A week in Egypt with Michael Jackson, the pyramids and unrelenting beauty

Here's the scene: I'm riding into the Sahara Desert, inhaling a dry wind that has remained unchanged for thousands of years. I'm on my way to run my fingertips over the last remaining Wonder of the World — the hulking and hauntingly beautiful Pyramids of Giza, silhouetted against a sky so bright it's white. And I'm on the back of a camel named Michael Jackson.

Hold the phone. Let's talk about temporal confusion.

I came to Egypt expecting, as I suppose everyone does, a nation steeped in antiquity. It is, after all, the seat of one of the oldest advanced human civilizations. As any sixth grader worth his salt will tell you, it's where writing was invented, where nomadic wandering became an agricultural bureaucracy, and where architectural feats impressive even to those equipped with modern technology were completed with a flourish of human willpower. Beyond all that, I'm beginning to discover that Egypt is a nation whose 5,000-year-old recorded history has been — and continues to be — profoundly molded by outsiders. In the last 2000 years alone, this place has been run by Persians, Romans, Turkish Mamluks, Arabs, the French (briefly under Napoleon), the Ottomans, and the British. And now, even an independent Egypt (since 1952) depends, as the cornerstone of its economy, on the droves of tourists who enter its borders each year, cameras and guidebooks and Euros and dollars in tow.

And this is precisely where Michael Jackson, the Pyramids, and I come into play. We are an anachronistic triumvirate and a perfect analogy for Modern Egypt. Let me break it down:

Ignoring for a moment the sordid press surrounding the real MJ, my Michael Jackson is a gentle camel of unquestionable intent. He is a wall-eyed, splay-legged grump of a six-year-old camel, whose neck and front legs share the dimpled texture of a 1970-era sofa. His ancestors arrived on Egyptian soil in the 6th century B.C. along with Persian rule, and have since become requisite fixtures in the Egyptian landscape. My particular camel is, at risk of confusing my pop-icons, the McJagger of desert beasts; his mouth is unnervingly enormous and his teeth — great, mossy green Chiclets — protrude from his lower lips, lending him a perpetually bemused expression.With each step, he makes a gurgling purr, precisely like that of an automatic coffee maker that's run out of water, and his gait of choice is a kind of undulating saunter.This last bit is important because it requires that I perform a scissor-legged death grip upon his sides whilst bouncing free from the saddle every second step and landing with full force upon my tailbone. This clenched-leg whiplash maneuver is made slightly less pleasant by the fact that Michael's saddle — three blankets of misleadingly cheerful colors — has all the charm of a porcupine pelt and has chafed off a hoagie-sized portion of skin on both of my inner thighs. Upon dismounting Michael at the end of the day, I walk away from the stable with an affected bow-legged swagger, leaving my dignity to fend for itself, among the chortling stable hands. When I arrive home, the man who runs my hostel laughs gently suggesting that perhaps I have a case of Camel Rump. When I look horrified, he assures me that people have suffered similarly since Alexander. Indeed, misery does take a certain pleasure from imagining some Turkish sultan discreetly limping away from a day spent upon MJ's distant relative.

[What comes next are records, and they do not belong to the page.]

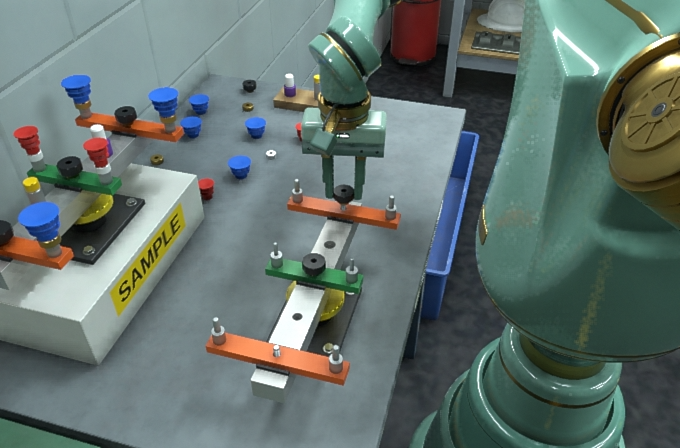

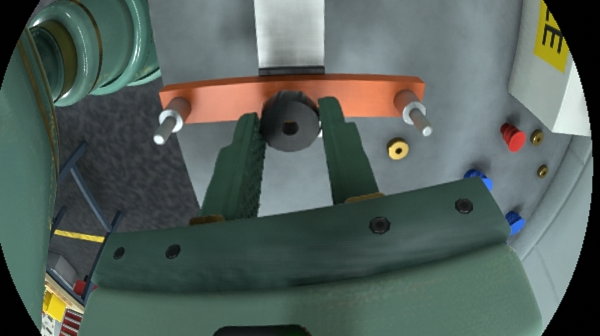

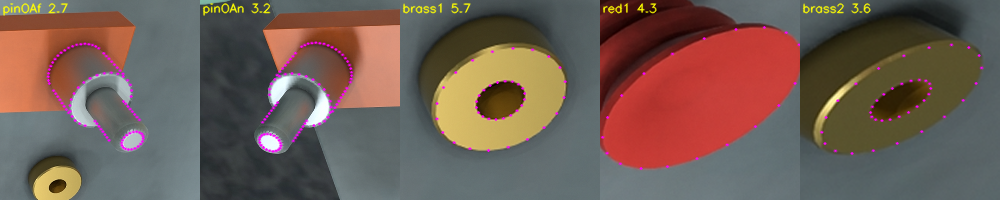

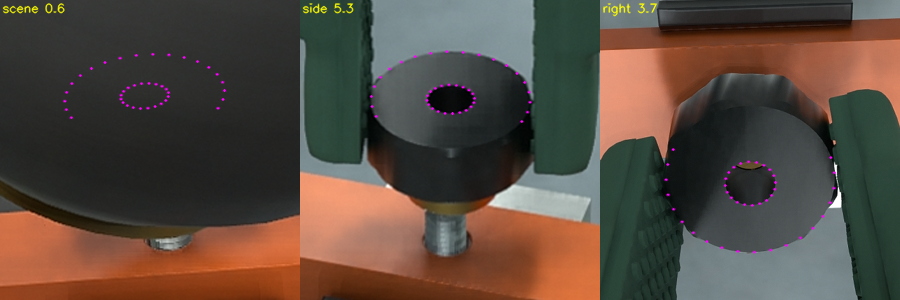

The Pyramids of Giza, which arguably ought to take the starring role over both MJ and me in our little desert drama, are, needless to say, extraordinary. They are great, leviathan stone presences that stare down at us — ephemeral and relentless hordes of starry-eyed tourists perched atop our awkward steeds — and smirk with the self-satisfaction of immortality. In their heyday, they were covered in slabs of shimmering white limestone, all of which have been spirited away by years of raiding. Now they're deep sienna brown, naked and pock marked with the passage of time, but somehow no less grand. Forgive the analogy, but it's a bit like watching one of those toned, tan old men play tennis at the park. Their muscles, buried beneath a layer of wrinkles, are immune to atrophy, and although they're not quite the strapping Adonis's they used to be, you're still pretty sure they could school you at singles.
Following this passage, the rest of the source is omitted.